Java 25 Deprecated-API Warnings on RHEL 9.7
After upgrading to Java 25 on RHEL 9.7, IronPDF for Java logs deprecated-API warnings that reference internal Java APIs such as sun.misc.Unsafe::allocateMemory. PDF generation keeps working; the warnings are informational, but they can raise compliance concerns in regulated environments.
The warnings come from the gRPC/Netty transport libraries IronPDF uses internally, not from IronPDF's own code. Those libraries still call sun.misc.Unsafe for direct memory access.
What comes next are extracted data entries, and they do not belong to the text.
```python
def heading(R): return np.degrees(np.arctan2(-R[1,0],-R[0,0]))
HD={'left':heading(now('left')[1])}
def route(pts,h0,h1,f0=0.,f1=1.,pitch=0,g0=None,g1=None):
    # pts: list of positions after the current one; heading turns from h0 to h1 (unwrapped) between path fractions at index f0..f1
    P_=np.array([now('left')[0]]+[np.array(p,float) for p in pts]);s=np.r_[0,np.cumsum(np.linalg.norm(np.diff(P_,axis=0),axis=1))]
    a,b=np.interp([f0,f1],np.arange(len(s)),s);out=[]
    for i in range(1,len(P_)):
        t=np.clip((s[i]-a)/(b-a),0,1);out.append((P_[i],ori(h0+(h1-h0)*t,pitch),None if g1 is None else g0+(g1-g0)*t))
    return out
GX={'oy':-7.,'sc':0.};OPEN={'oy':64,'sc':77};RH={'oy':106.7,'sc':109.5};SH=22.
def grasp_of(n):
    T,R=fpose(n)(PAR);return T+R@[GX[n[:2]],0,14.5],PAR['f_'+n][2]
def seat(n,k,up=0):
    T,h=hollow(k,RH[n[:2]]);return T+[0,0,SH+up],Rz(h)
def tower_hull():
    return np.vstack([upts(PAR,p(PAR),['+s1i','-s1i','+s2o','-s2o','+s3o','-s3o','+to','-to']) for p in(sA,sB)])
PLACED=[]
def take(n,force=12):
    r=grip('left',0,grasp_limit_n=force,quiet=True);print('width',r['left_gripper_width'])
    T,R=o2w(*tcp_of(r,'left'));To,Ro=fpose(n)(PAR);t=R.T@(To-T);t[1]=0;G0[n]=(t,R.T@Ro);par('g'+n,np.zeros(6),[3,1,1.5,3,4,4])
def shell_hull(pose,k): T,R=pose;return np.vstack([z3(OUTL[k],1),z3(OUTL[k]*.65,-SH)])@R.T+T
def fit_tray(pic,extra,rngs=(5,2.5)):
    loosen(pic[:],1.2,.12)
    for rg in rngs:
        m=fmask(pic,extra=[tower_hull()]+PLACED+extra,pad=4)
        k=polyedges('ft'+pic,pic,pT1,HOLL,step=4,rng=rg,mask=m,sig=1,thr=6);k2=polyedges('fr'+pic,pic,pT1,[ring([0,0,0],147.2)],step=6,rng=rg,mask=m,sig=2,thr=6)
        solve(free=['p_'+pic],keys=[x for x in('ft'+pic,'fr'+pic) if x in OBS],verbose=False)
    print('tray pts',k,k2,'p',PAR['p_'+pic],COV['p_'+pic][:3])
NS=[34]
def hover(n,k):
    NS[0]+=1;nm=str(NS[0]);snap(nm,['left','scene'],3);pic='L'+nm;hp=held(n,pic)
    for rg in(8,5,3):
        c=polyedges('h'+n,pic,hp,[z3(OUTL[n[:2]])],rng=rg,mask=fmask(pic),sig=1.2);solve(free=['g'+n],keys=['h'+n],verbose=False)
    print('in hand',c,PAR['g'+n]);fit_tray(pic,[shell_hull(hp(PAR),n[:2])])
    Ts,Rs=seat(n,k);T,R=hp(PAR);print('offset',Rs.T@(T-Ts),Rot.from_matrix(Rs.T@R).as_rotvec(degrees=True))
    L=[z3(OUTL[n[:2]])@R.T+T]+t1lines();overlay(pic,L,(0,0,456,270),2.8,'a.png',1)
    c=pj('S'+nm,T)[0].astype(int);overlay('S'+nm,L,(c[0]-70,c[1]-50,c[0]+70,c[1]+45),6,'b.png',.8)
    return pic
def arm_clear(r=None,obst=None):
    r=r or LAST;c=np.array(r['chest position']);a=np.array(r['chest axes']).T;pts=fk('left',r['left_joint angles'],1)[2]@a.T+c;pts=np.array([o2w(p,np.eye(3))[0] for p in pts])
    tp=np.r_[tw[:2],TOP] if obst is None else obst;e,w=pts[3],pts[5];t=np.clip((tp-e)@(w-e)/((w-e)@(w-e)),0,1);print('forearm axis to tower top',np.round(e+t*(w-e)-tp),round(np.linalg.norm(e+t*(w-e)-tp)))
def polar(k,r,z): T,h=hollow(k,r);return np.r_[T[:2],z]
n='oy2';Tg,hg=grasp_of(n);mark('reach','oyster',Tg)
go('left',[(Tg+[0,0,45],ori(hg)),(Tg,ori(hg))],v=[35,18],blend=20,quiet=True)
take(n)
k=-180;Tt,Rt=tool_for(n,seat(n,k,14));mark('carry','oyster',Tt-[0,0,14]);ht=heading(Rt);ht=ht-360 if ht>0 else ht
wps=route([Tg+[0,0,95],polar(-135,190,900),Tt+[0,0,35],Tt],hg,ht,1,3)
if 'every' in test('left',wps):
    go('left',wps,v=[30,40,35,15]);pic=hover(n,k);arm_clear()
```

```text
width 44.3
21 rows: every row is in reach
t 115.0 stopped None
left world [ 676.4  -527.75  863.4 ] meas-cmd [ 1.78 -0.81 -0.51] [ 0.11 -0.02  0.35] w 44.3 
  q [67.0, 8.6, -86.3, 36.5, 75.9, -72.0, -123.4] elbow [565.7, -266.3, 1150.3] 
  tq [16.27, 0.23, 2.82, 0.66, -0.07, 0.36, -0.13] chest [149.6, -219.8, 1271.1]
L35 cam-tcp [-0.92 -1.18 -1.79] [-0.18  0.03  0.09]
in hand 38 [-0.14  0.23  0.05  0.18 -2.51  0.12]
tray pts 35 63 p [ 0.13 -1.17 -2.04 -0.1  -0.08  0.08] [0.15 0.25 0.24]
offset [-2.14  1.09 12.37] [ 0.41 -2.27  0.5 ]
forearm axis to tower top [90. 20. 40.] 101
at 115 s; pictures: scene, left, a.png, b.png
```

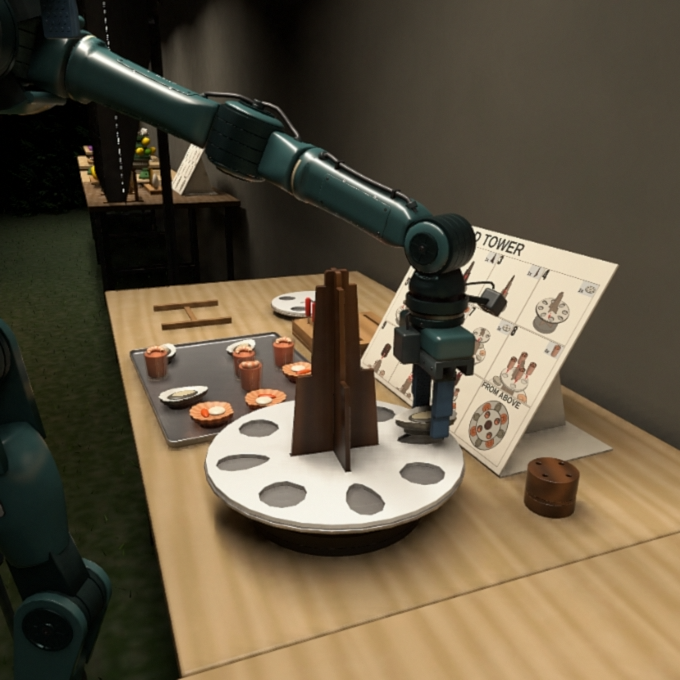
Java 23 deprecated the sun.misc.Unsafe memory-access methods for removal (JEP 471), and Java 24 and later warn when they are used (JEP 498), which is why the warnings surface now.
Solution
1. Confirm the warnings are non-blocking
Check that rendering still succeeds before changing anything. The messages are warnings, not errors, and no runtime issues have been observed. PDF generation functions as expected, so you are clearing noise, not fixing a fault.
2. Add the access flags to your JVM startup arguments
Pass these options when launching your application so the JVM opens the internal package the transport libraries require:
--enable-native-access=ALL-UNNAMED
--sun-misc-unsafe-memory-access=allow
--enable-native-access=ALL-UNNAMED
--sun-misc-unsafe-memory-access=allow
The first flag permits native access for unnamed modules; the second re-enables the sun.misc.Unsafe memory API the gRPC/Netty stack depends on. Neither changes IronPDF behaviour; together they suppress the deprecation warnings.